China needs to defend itself. It starts research into bioweapons. It takes a great interest in bats as they are a major source of nasty viruses. After a few years, Chinese scientists discover a novel bat coronavirus which has distinct, unusual features: it is highly contagious, it is ten times as lethal as flu, it wafts through the air into eyes, noses and mouths, it spreads asymptomatically. Handily, if this virus is ever debuted on the world stage, it will impact individualistic, liberty-loving western nations much worse than rule-following, Sars-aware, mask–wearing Asian societies.

The gleeful scientists take their bioweapon to Beijing. There, they are given enormous medals, and told: now develop a vaccine, so when this virus is launched, we can also be the global saviour, supplanting a stricken America. The world will come begging for our medicine. China will triumph.

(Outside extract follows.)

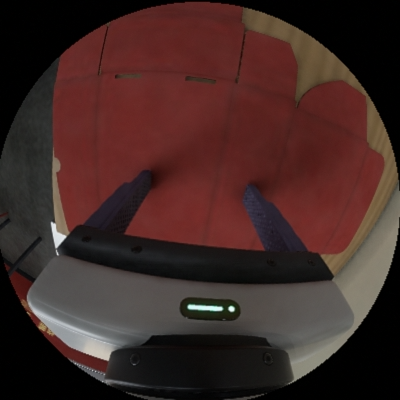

We all know how my thriller ends. The happy scientists go home to Wuhan. They have a big celebration in the lab, they drink a crate of Tsingtao beer, and someone gets so hammered he unknowingly spills infectious bat blood on his pretty secretary. She then goes straight to the local wet market to buy a duck for supper: bingo, the virus is launched too soon, before the vaccine is ready, and so 2020 unfolds, in all its horror.

Now, this is fiction. I do not necessarily believe this is what actually happened. However, I do know this: my story makes more sense, and is more plausible, than anything the World Health Organisation is telling us.